Leserbrief

Naturschutz in Schwetzingen Kermesbeeren, Trockenschäden, verlandete Suhlen, der Wald stirbt uns einfach so weg

Die Rettung des Hardtwalds jetzt zur Chefsache machen

In der Schwetzinger Zeitung war zu lesen, die Grünen haben den Landtagskandidaten Dr. Andre Baumann zur Fahrradtour in die heile Waldwelt der Ketscher Rheininsel eingeladen. Wir schlagen vor, dass die Grünen sich den sterbenden Wald in der Schwetzinger Hardt anschauen.

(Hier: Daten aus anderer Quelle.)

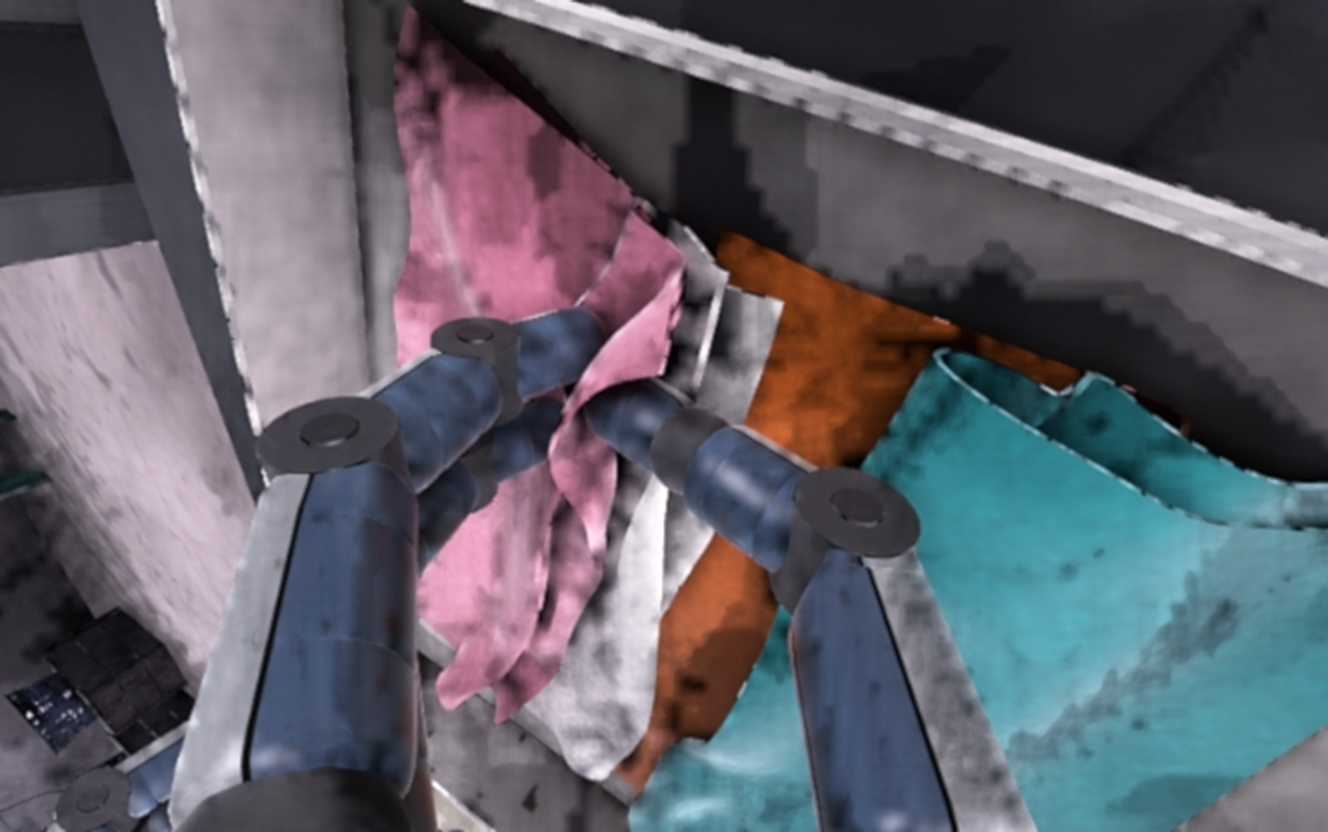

Hier gibt es gewaltige Problemfelder: die Kermesbeeren, die Borkenkäferschäden, die Trockenschäden und ausgetrocknete Suhlen. Anfang des letzten Jahrzehnts begann die Forstverwaltung mit rigorosen Abholzungsmaßnahmen – da hieß es Fremdlinge ausholzen und es gab das Programm „Lichter Wald“.

Bereits 2015 sprach man von Dürreschäden und Maikäferschäden, die man zusätzlich zu der normalen Holzernte schlagen musste. Wir sind der Meinung, dass die damaligen Maßnahmen Auslöser und Beschleuniger der schlimmen Waldentwicklung sind. Im Bericht über die Tour mit Dr. Baumann wird über das Fällen von gesunden Hybrid-Pappeln nachgedacht, das erinnert wieder an die Fehler im Hardtwald.

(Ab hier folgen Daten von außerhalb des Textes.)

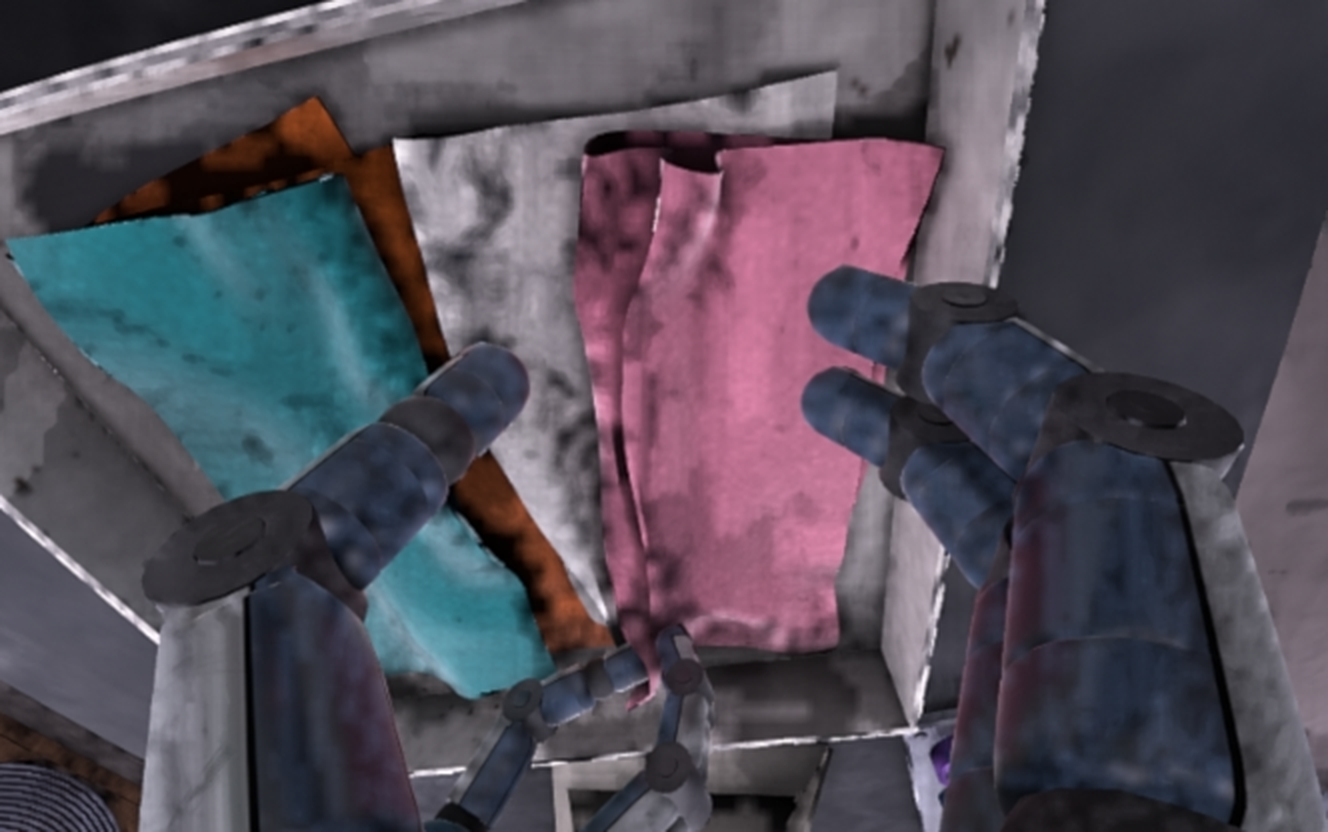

In der Hardt wurden Fremdlinge wie Robinien, Hainbuchen, Kastanien und Schwarzkiefern ausgeholzt, nur weil sie das Waldbild störten. Hier dürfen wir darauf hinweisen, dass nicht weit von uns, in der Pfalz bei Maxdorf der größte Robinienwald (300 Hektar) nördlich der Alpen liegt. Er liefert seit 300 Jahren Akazienhonig, anfangs für den Kurfürst, heute für alle. Dort genießt die Robinie, Baum des Jahres 2020, Schutz, bei uns passt sie nicht ins Programm, obwohl sie Hitze und Trockenheit sehr gut verträgt.

Ein dramatischer Effekt der Ausholzung ist das Wuchern der Kermesbeere, sie bekommt jetzt mehr Licht, das fördert das Wachstum dieser Neophyten. Die Kermesbeerenfelder in der Hardt sind riesig und dehnen sich weiter aus, sie zerstören alle Pläne zur Walderhaltung und zum Artenschutz. Die Pflanzen herauszuziehen, das muss unseres Erachtens mittels eines massiven Arbeitseinsatzes erfolgen; Schulklassen, Bundeswehr, ja sogar über Häftlingseinsatz müsste da nachgedacht werden.

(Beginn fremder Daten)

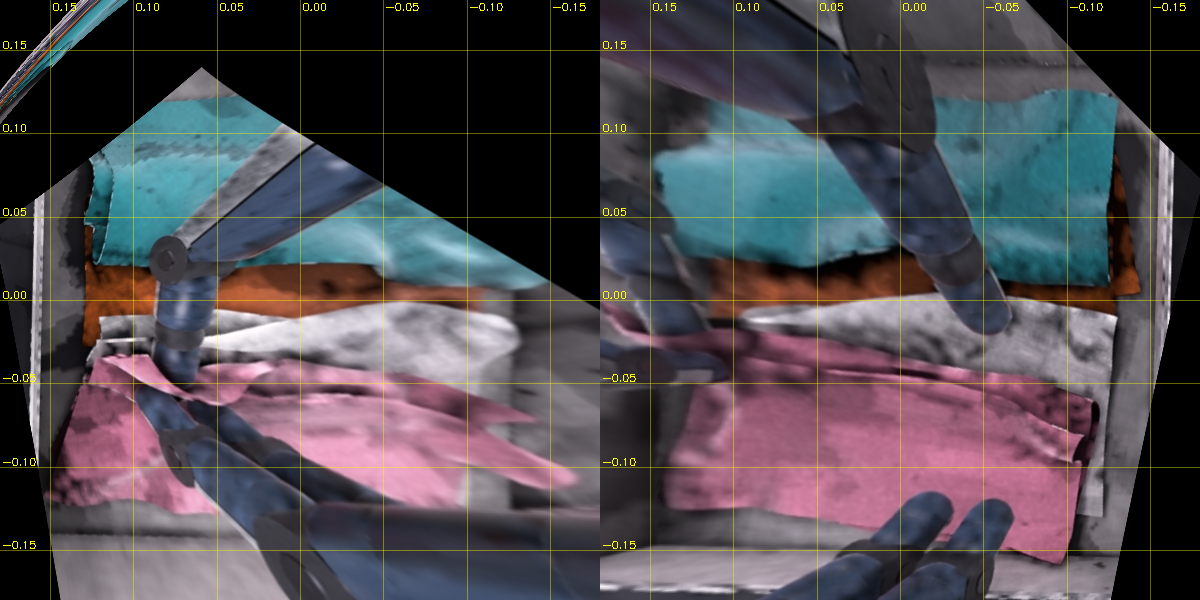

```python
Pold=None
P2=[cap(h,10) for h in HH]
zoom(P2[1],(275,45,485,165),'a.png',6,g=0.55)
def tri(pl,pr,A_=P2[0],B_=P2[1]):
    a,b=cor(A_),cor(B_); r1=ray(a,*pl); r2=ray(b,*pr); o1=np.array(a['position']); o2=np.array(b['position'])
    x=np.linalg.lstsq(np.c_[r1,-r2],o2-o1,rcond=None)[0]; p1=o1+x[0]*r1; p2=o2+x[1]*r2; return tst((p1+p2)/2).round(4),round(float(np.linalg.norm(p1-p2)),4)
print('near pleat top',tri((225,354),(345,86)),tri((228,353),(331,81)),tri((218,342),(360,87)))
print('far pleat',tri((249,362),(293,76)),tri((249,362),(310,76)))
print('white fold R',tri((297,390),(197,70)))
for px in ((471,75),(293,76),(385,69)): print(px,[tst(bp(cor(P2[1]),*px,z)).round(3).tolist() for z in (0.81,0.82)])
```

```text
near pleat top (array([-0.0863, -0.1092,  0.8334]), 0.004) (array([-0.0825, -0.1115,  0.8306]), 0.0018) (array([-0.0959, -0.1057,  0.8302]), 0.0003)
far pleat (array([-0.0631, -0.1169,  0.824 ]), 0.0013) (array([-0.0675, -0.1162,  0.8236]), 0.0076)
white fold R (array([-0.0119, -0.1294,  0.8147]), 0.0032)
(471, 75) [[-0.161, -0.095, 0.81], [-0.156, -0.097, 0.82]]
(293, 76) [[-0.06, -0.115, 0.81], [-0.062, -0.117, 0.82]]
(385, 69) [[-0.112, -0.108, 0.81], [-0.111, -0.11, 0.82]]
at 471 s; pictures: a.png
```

Die Holzernte, das ist ein so dramatisches Thema. Wir meinen, jeder gesunde Baum muss ab sofort stehenbleiben. Nur noch die Borkenkäferschäden, die Trockenschäden und die Baumruinen in Wegnähe sollten gefällt werden. Der schnelle Abtransport aus dem Wald ist wichtig.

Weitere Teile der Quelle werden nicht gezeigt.